NATO officials contend that insurgents do not distinguish between aid workers. “Insurgents have made clear both in their rhetoric and their actions that they target N.G.O.’s and aid workers,” said Mark Jacobson, the deputy senior civilian representative of NATO in Afghanistan.

But aid officials counter that the very difference in casualties between private contractors and charitable ones shows that the Taliban do make a distinction.

“It’s quite easy,” said Mr. Hofman of Doctors Without Borders. “We don’t use armed guards, we don’t have barbed wire on our gates, there’s a clear logo on our cars, and we are not associated with any program strengthening government. The government is just one of many warring parties.”
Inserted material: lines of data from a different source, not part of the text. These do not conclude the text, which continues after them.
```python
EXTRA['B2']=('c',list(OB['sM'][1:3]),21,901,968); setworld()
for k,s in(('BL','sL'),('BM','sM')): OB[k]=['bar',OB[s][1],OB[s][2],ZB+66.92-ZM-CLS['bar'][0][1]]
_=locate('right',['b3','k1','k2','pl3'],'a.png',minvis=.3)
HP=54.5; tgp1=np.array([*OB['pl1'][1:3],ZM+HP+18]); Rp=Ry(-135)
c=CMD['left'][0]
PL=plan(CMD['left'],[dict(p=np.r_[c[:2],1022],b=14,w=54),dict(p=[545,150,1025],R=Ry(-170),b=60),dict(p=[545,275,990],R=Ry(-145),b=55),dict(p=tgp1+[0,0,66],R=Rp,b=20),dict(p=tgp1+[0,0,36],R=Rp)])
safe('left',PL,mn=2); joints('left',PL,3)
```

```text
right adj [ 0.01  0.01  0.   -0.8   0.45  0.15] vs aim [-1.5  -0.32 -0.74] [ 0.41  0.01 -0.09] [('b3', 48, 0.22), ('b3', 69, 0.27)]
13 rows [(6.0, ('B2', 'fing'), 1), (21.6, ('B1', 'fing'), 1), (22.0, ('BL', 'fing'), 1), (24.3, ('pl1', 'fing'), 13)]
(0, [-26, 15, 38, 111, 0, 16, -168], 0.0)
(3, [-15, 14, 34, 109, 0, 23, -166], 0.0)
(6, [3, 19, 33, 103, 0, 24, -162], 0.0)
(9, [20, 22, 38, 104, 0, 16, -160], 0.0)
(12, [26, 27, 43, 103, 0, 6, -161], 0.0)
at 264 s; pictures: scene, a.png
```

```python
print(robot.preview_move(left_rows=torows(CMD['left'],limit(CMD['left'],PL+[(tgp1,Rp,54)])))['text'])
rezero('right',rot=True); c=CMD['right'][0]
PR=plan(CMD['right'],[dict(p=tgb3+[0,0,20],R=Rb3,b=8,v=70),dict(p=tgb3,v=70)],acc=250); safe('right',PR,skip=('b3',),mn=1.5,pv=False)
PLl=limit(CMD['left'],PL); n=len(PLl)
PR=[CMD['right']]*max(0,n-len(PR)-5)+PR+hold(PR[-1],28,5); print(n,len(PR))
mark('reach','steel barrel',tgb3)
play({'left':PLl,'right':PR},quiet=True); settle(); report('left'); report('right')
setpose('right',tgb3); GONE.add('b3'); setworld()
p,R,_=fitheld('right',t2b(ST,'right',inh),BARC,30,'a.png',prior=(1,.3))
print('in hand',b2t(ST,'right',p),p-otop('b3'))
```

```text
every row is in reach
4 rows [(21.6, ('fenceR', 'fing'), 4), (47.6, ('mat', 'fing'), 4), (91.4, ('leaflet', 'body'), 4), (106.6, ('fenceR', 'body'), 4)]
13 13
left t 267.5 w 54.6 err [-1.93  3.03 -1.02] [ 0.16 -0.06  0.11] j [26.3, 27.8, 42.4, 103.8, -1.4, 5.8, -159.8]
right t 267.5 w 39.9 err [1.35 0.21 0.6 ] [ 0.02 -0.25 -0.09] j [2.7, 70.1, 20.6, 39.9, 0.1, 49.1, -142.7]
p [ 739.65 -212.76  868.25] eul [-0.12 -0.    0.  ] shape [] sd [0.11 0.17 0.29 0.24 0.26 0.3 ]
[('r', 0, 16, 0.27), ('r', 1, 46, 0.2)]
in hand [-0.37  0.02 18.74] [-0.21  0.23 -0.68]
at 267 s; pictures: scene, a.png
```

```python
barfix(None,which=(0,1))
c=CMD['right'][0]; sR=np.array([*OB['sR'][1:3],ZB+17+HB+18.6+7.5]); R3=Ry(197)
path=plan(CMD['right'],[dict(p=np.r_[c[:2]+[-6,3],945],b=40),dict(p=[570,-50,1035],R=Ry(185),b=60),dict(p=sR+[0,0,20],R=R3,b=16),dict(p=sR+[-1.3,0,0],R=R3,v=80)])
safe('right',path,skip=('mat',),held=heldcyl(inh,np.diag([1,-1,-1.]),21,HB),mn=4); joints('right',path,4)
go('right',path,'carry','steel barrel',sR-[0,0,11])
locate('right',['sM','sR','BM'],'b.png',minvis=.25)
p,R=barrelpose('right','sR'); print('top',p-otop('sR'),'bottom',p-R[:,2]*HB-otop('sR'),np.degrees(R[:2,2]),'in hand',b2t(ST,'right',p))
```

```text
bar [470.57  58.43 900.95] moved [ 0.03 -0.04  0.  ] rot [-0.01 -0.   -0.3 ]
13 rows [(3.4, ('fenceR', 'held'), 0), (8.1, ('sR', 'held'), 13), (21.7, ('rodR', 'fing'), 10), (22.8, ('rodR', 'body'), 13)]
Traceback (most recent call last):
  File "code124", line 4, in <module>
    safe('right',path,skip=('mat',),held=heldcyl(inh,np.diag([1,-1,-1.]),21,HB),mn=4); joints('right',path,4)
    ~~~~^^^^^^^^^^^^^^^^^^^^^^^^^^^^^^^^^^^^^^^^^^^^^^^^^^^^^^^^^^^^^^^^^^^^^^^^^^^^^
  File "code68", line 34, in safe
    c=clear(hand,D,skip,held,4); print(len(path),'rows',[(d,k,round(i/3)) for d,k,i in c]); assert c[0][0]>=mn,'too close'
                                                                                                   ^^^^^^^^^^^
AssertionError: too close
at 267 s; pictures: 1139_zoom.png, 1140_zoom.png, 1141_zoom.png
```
Doctors Without Borders has offices in Lashkar Gah, the capital of Helmand Province, where it runs a hospital. Those offices have never been attacked, while a private development company, DAI, just down the same street, has a fortified compound that has been attacked twice by insurgents, Mr. Hofman said.

Many of the traditional aid groups are particularly critical of the United Nations, which they accuse of failing in its responsibility to make sure aid efforts are not militarized. The United Nations recognizes the Afghan government and is politically committed to it, but many of its agencies, including Unicef and the World Food Program, are expected to deliver humanitarian aid.

The conflict inherent in those two roles is typified by Robert Watson, who serves both as the deputy special representative of the secretary general, a political role, and as the head of the United Nations Office for the Coordination of Humanitarian Affairs in Kabul.

Mr. Watson agrees that the lines are often blurred. “It makes it difficult for us in the humanitarian community to demonstrate to those on the other side of the conflict that we strive to be neutral intermediaries,” he said.